Bilastine is a non-sedating, centrally sparing, and long-acting histamine antagonist therapeutic with selective peripheral H1 receptor antagonist affinity and little or no affinity for muscarinic receptors, much studied over recent years. A study herein evaluated the roles of two key residues Lys179ECL2 and Lys1915.39 in regulating the electrostatic and hydrophobic binding of bilastine to H1 receptors by thermodynamic analyses. The binding enthalpy and entropy of bilastine were estimated from the classic van’t Hoff equation using dissociation constants [4].

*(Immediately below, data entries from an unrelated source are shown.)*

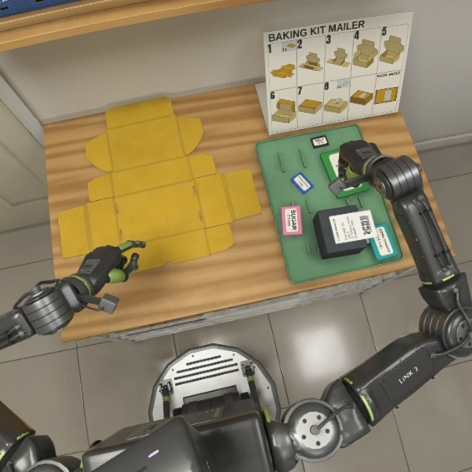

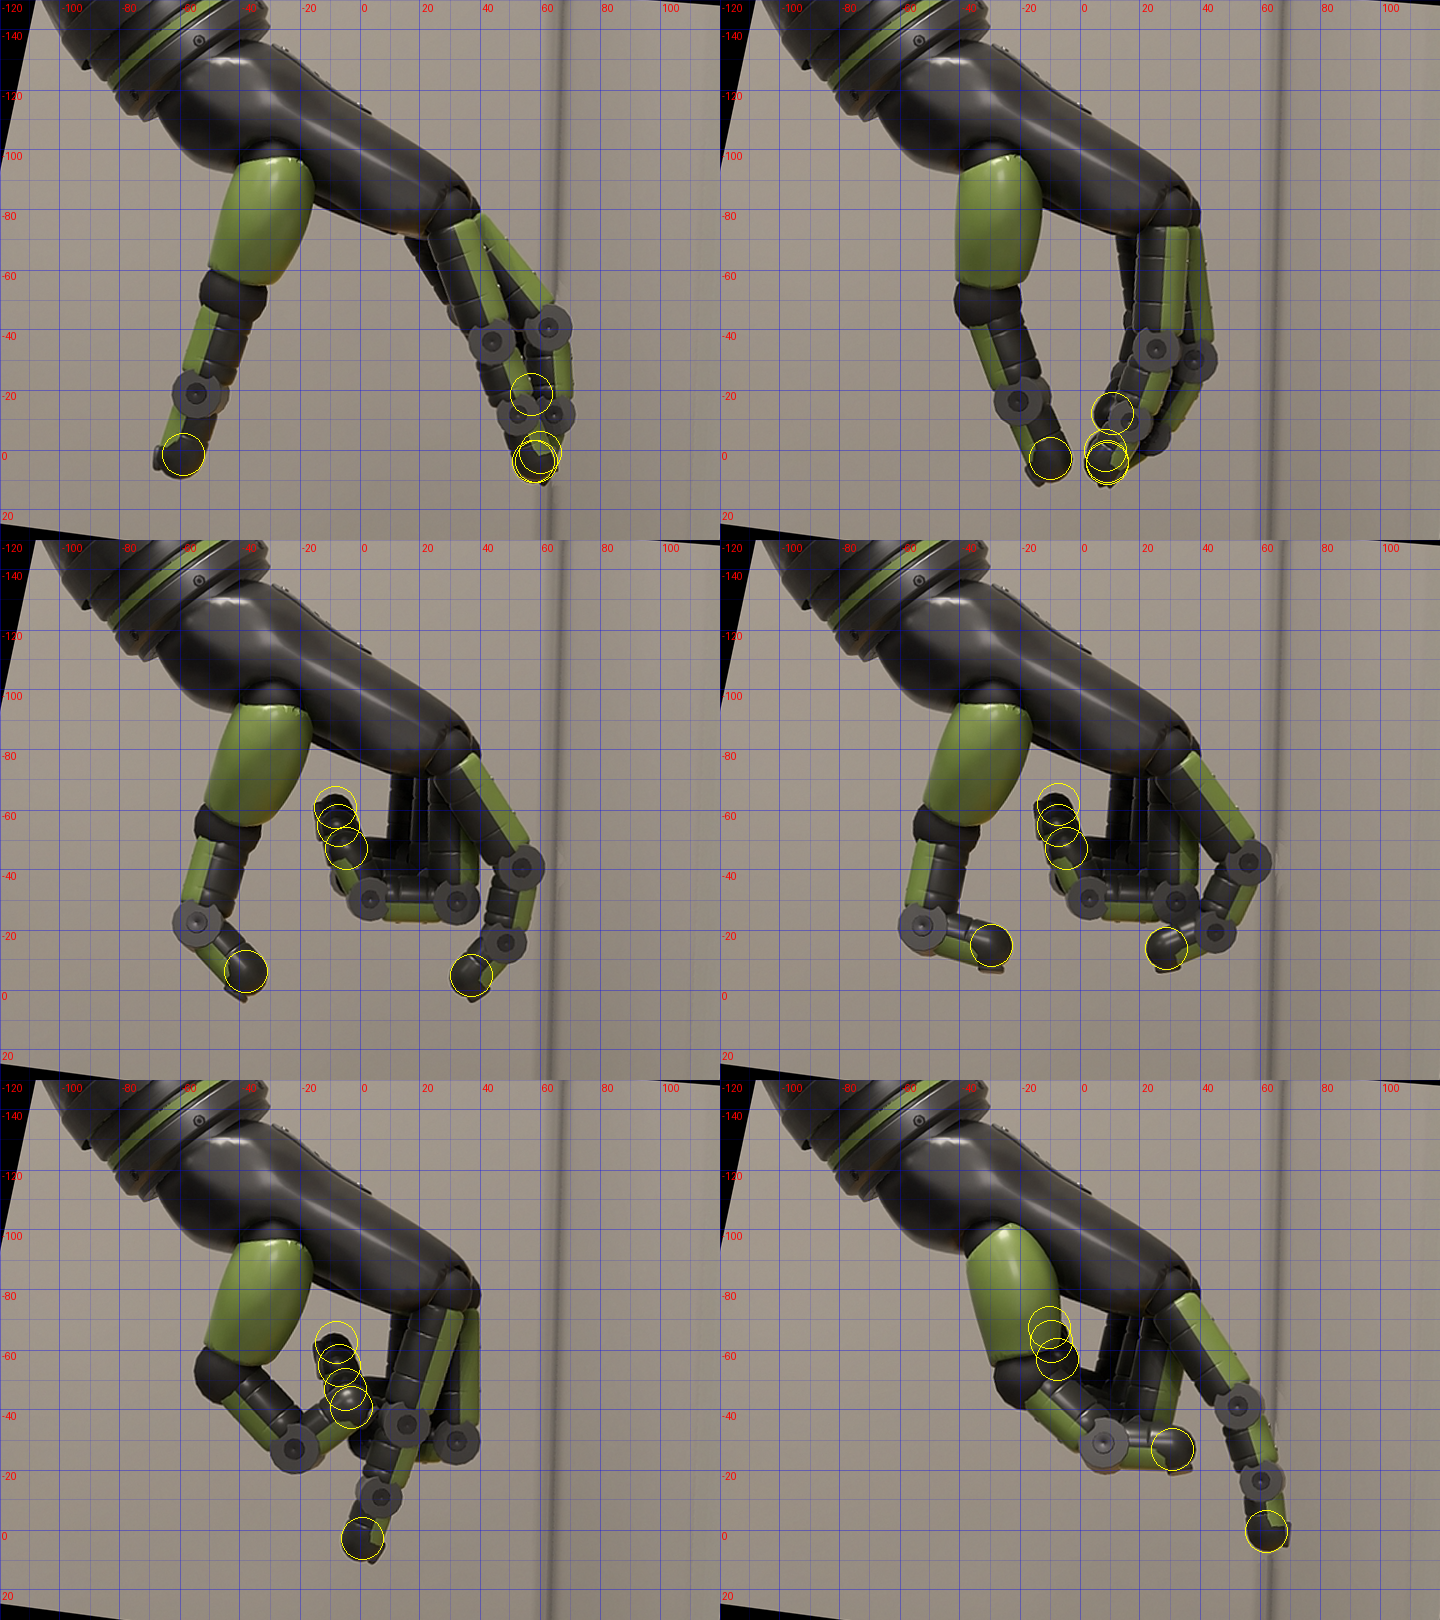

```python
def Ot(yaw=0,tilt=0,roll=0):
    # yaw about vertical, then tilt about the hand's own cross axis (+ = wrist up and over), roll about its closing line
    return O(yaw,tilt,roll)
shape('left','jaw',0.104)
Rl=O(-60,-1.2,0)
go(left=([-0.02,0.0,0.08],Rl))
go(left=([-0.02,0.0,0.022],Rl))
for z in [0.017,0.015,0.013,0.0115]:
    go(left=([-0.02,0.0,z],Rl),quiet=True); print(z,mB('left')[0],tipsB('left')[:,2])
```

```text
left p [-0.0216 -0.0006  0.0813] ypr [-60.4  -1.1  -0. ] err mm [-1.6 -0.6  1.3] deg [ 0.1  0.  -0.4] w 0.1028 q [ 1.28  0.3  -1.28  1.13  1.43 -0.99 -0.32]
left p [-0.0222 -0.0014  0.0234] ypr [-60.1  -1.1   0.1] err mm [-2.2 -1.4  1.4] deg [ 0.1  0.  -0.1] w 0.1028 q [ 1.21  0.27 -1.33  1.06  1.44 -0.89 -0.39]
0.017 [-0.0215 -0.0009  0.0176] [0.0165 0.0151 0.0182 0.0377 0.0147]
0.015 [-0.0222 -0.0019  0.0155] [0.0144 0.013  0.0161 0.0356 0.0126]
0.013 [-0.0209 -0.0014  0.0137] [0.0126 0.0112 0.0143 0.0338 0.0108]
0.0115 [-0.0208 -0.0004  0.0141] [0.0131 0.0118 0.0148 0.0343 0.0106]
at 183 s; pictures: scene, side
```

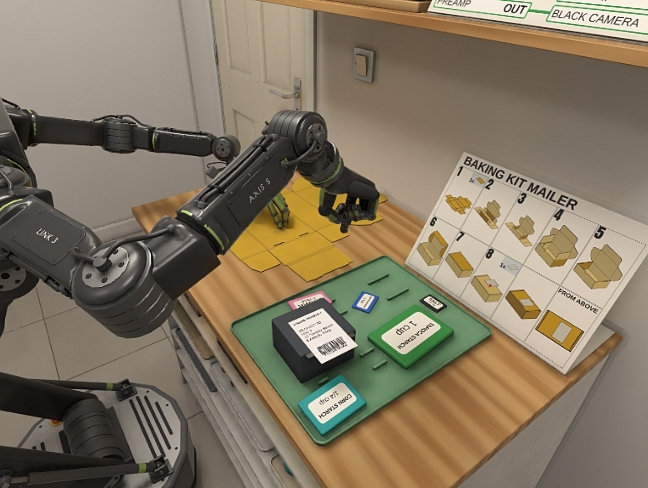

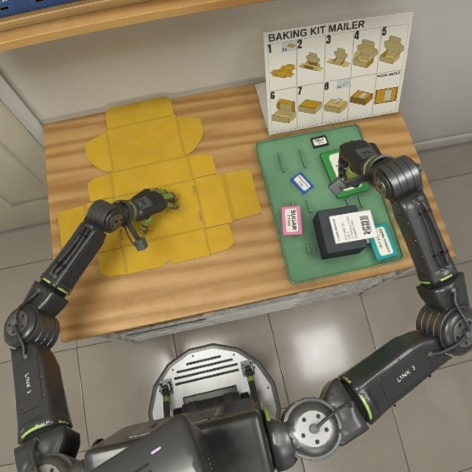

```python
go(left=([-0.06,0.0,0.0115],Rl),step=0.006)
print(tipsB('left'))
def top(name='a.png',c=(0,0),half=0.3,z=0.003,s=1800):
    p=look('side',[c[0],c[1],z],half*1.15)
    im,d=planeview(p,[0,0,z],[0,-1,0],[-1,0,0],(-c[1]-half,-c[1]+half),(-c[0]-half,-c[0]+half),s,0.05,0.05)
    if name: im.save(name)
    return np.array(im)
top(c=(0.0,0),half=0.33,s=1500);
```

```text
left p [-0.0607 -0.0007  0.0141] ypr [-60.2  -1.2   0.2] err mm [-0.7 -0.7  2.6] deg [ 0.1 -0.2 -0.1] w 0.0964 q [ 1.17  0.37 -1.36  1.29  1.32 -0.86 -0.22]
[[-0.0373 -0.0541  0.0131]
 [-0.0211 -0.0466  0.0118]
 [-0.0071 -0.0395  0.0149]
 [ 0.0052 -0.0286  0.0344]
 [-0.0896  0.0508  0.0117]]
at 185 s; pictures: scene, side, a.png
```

Using a novel combination of cellular experimental assays and Gaussian accelerated molecular dynamics (GaMD) simulations, the coupling profiles of the H2R and H4R to engineered mini-G proteins (mG) was explored. Due to the specific residue interactions, all mG α5 helices of the H2R complexes adopted the Gs-like orientation toward the receptor transmembrane (TM) 6 domain, whereas, in H4R complexes, only mGi was in the Gi-like orientation toward TM2, which was in agreement with the respective Gs- and Gi-coupled GPCRs structures resolved by X-ray/cryo-EM [5]. Further studies with the H1R, and in particular the H3R, are needed and, importantly, confirmation of the respective coupling partners in native tissues.

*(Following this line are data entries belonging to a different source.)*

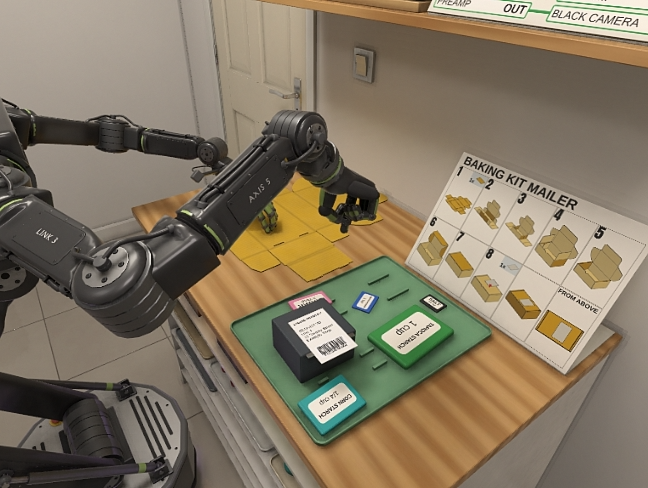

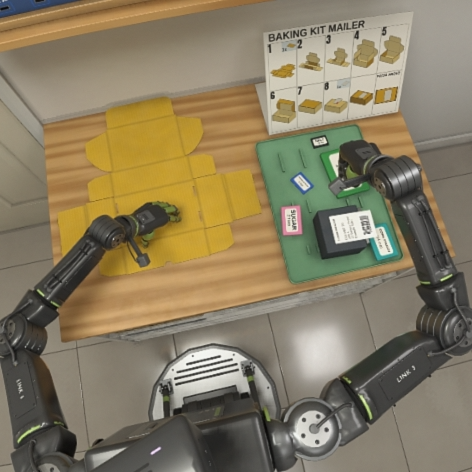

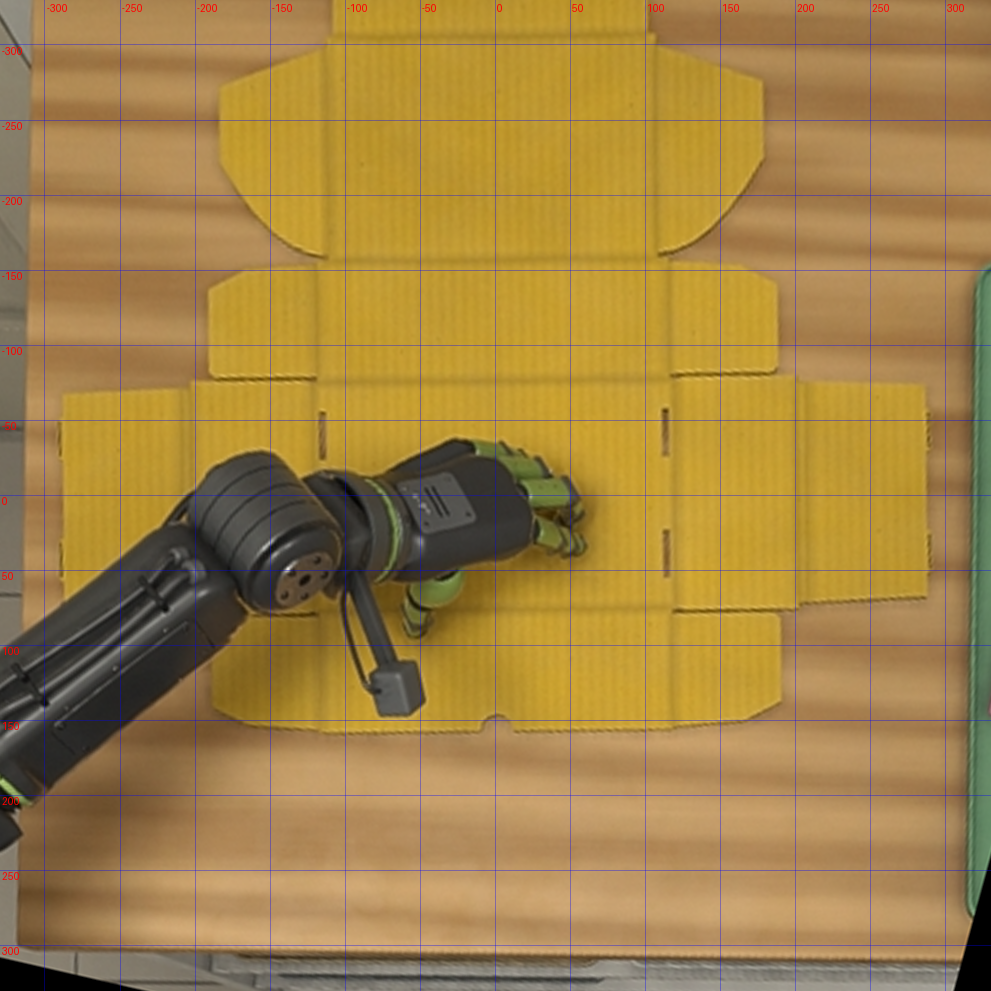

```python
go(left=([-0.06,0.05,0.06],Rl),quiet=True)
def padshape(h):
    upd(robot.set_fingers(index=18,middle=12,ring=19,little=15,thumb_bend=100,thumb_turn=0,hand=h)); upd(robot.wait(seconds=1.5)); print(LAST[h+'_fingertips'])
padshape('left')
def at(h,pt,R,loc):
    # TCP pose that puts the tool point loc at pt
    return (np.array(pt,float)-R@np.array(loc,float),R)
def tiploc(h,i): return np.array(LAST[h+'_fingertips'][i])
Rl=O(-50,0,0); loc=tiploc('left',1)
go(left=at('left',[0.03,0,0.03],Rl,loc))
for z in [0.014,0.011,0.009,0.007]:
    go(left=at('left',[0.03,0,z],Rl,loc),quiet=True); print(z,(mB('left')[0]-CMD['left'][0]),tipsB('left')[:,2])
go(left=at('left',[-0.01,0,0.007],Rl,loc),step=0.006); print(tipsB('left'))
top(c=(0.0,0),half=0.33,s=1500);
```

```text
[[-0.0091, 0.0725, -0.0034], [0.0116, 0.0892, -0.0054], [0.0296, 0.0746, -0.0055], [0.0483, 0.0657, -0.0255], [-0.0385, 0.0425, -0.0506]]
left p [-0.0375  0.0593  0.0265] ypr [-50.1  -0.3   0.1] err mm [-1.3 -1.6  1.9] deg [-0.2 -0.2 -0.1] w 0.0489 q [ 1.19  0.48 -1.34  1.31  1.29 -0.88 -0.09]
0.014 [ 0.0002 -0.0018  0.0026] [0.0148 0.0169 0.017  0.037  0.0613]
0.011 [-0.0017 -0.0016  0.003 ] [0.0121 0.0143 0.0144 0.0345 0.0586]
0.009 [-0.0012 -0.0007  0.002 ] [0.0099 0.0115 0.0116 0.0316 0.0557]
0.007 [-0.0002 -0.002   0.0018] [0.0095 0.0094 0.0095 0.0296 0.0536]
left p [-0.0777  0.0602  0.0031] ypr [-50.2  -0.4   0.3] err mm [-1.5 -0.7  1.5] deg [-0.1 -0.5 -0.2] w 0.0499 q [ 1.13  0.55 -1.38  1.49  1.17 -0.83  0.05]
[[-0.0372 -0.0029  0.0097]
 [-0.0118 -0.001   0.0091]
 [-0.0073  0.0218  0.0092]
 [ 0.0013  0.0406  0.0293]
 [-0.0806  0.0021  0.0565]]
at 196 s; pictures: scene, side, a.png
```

In terms of histamine cell signalling, new insights were gathered regarding skin molecular biology. The chemokine CCL18 is produced in cells of the myelomonocytic lineage (Th2 cells attracting chemokine) and represents one of the most highly expressed chemokines in the lesional skin and serum of atopic dermatitis patients. A new function of histamine was reported showing upregulation of the CCL18 in activated human M2 macrophages. This is proposed as a candidate to influence the course of atopic dermatitis and, therefore, the development of new respective therapeutic interventions [6]. I would concur that this would be worth pursuing and is likely H4R-mediated. Furthermore, a detailed new review discussed the involvement of histamine and H4R in inflammatory and inflammation-associated diseases of the gut. Ligands at H4R are still being tested pre-clinically and in the clinical trials of a range of inflammatory diseases. These trials, however, documented only modest beneficial effects of H4R ligands so far, leading to many pharma programmes being put on hold. Nevertheless, pre-clinically, H4R is still the subject of ongoing research, analysing various inflammatory, allergic, and autoimmune diseases. During inflammatory reactions in gut tissues, including diabetes, histamine concentrations rise in affected areas, indicating its possible biological effect. Indeed, in histamine-deficient mice, experimentally induced inflammation of the gut is reduced in comparison to that in histamine-competent mice. These studies encourage the continued development of H4R-targeted therapies in this domain [7]. In another important therapeutic domain, the expression of H4R isoforms in three human aggressive T-cell lymphomas was reported. With regards to further therapeutic potential, but from a different pharmacological perspective, histamine and specific H4R agonists (VUF8430 and JNJ28610244) significantly reduced cell viability in these cells, evidencing the chemotherapeutic potential of H4R agonists [8].

Overall, this themed edition took us on a journey from advances in understanding ligand binding at the receptor level, through G-protein coupling partners, new cell signalling pathways, and, thence, new therapeutic indications for the histamine receptor family, particularly the H4R family. The author declares that volume 2 will follow soon.